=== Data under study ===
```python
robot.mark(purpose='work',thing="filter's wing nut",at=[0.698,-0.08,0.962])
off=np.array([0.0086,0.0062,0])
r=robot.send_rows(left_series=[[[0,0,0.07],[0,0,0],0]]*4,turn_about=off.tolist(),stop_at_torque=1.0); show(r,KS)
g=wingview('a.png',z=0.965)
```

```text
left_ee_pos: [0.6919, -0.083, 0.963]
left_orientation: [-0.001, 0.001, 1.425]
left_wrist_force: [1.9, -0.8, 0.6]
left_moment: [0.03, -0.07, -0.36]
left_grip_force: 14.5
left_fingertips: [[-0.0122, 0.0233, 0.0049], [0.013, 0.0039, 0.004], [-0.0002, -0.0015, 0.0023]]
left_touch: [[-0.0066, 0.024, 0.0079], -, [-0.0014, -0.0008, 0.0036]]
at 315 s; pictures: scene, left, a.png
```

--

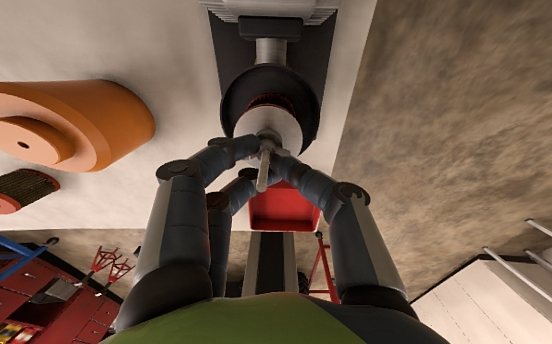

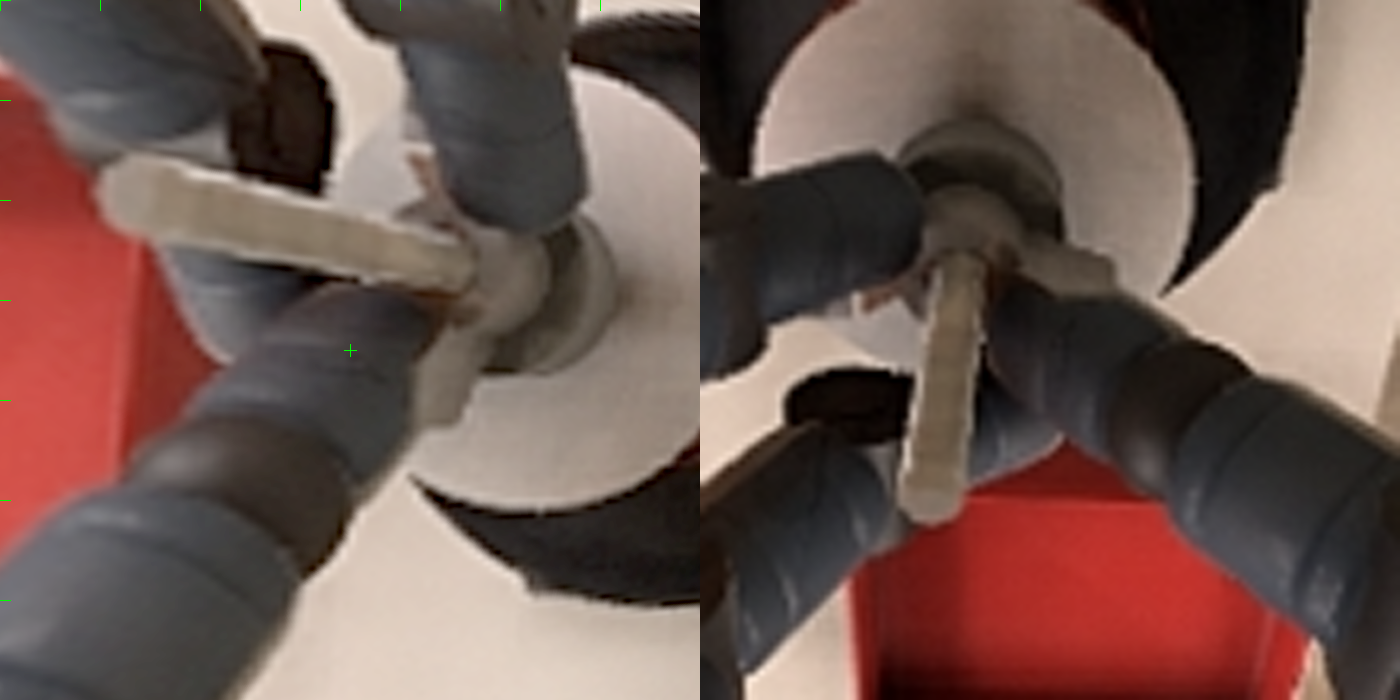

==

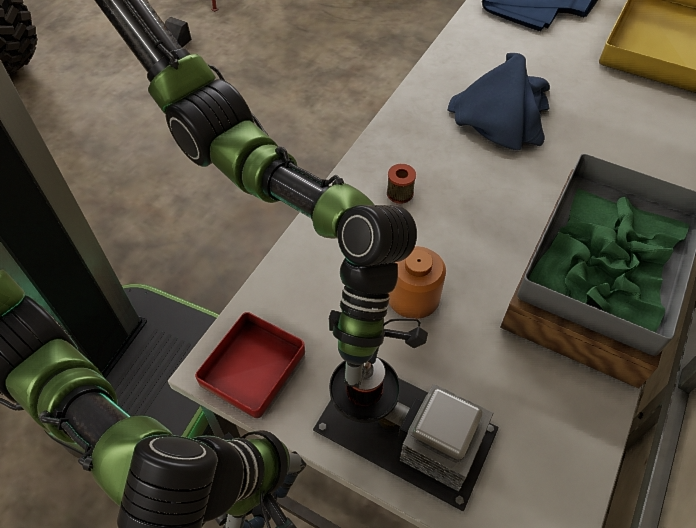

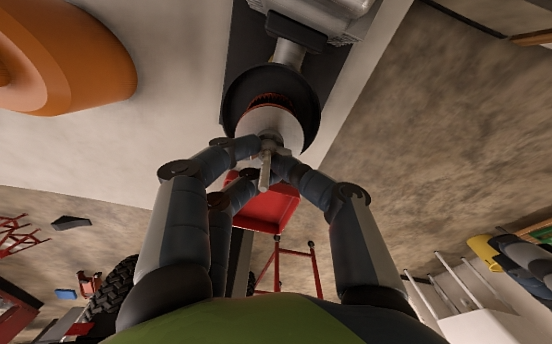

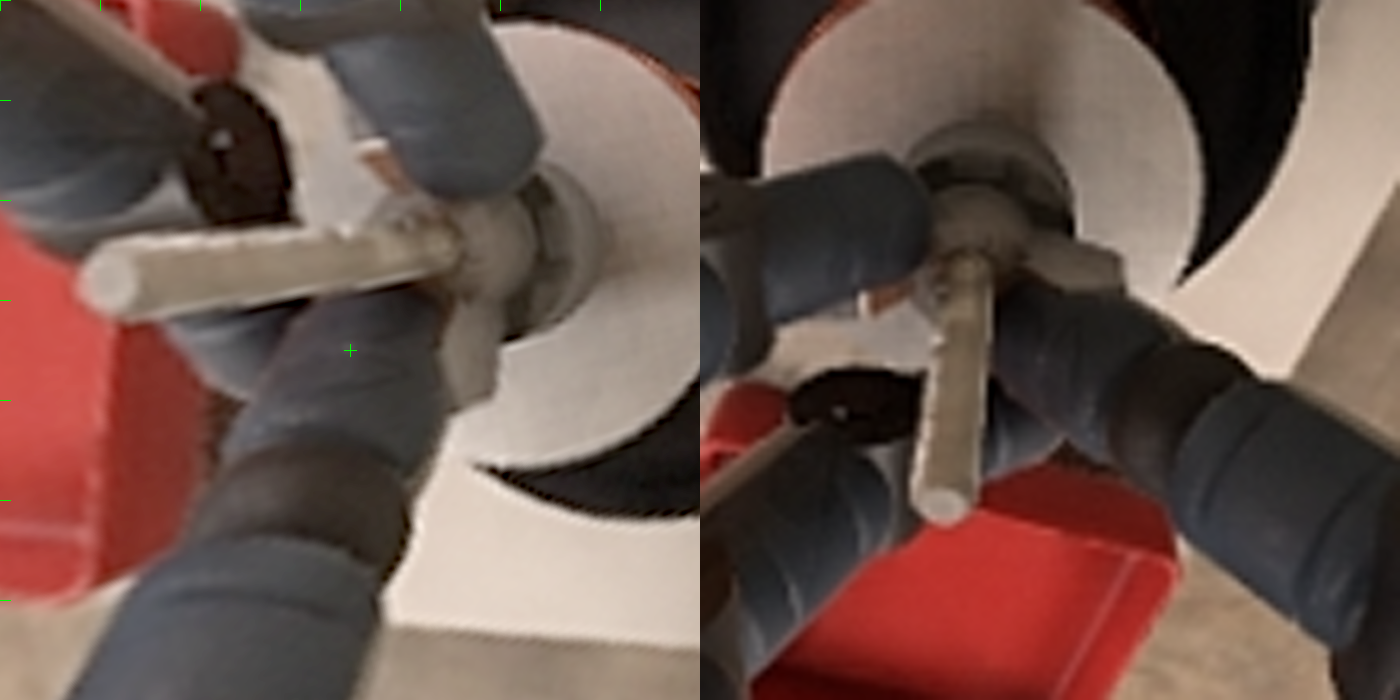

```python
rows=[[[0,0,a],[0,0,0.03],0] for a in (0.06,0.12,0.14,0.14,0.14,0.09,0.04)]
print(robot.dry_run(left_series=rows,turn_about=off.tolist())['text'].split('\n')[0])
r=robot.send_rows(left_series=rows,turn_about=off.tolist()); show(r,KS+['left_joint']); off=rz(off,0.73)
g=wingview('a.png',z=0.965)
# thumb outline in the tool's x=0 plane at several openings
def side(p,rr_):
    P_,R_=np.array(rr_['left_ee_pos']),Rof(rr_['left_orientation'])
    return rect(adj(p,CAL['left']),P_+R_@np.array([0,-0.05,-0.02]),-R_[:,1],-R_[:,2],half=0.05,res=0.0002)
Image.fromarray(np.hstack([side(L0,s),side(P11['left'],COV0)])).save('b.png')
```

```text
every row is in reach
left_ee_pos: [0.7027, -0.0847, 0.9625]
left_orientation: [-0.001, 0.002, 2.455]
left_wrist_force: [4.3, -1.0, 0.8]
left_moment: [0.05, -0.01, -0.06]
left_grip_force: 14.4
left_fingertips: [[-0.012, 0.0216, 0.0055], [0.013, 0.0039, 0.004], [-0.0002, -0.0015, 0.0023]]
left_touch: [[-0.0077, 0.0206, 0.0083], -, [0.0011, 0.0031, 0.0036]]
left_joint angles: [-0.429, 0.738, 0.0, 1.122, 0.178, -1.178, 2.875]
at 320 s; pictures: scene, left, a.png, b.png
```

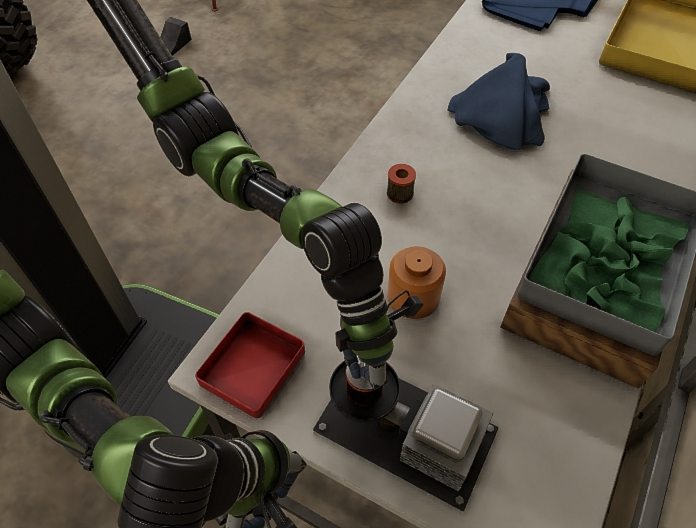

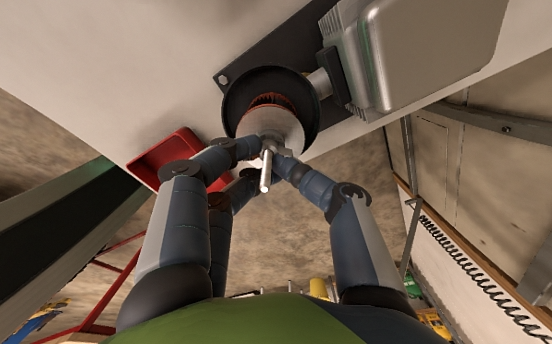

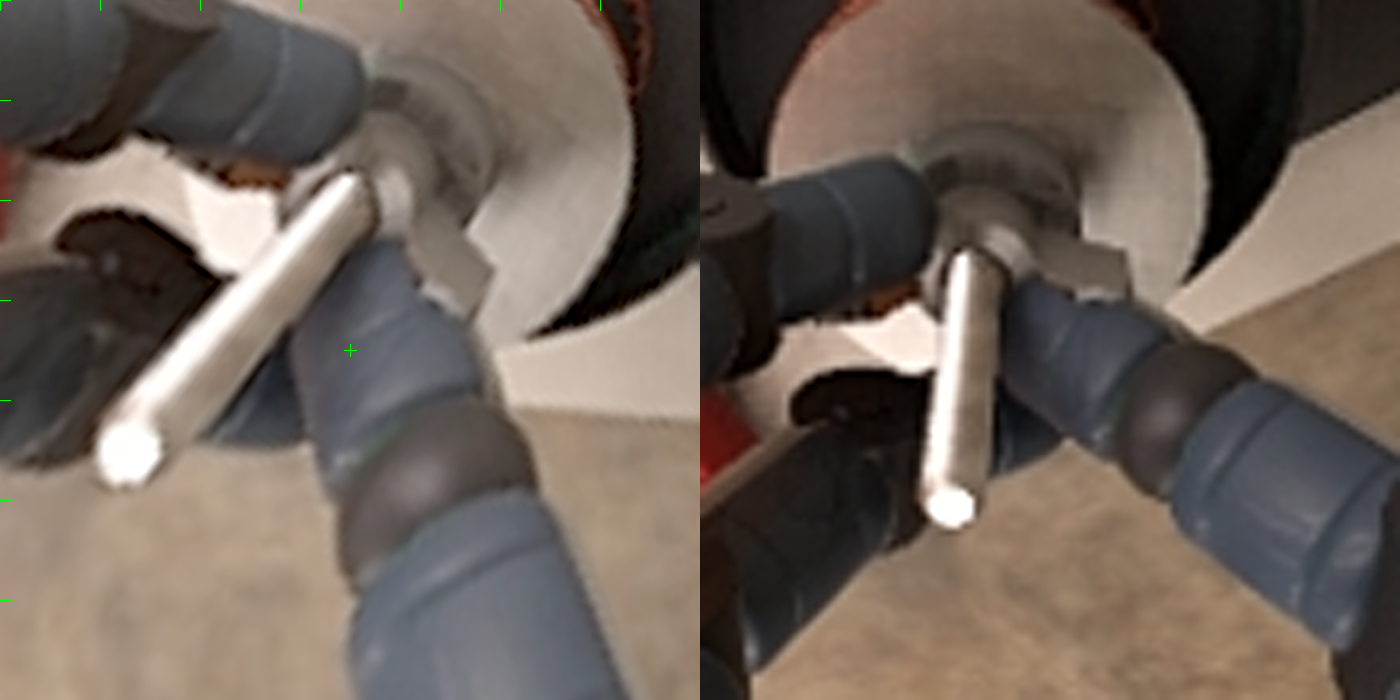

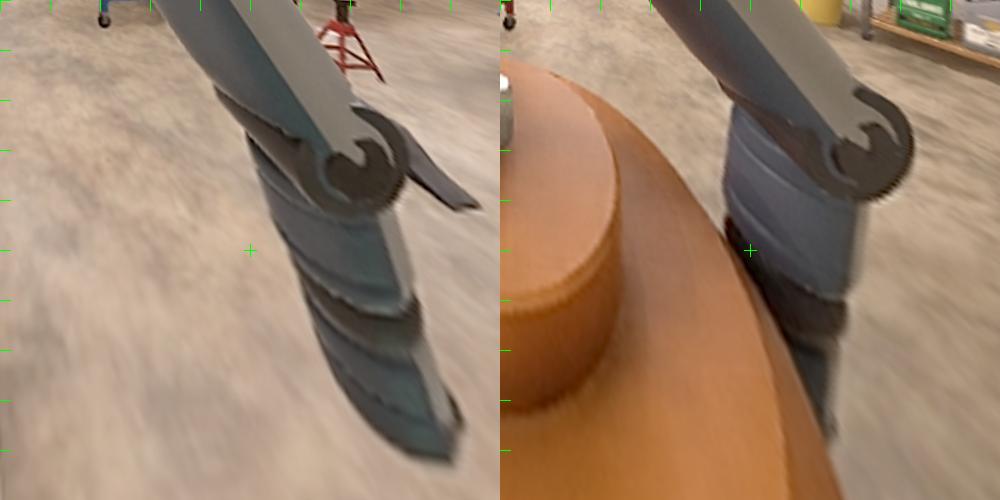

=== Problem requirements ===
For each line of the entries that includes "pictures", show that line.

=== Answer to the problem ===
at 315 s; pictures: scene, left, a.png
at 320 s; pictures: scene, left, a.png, b.png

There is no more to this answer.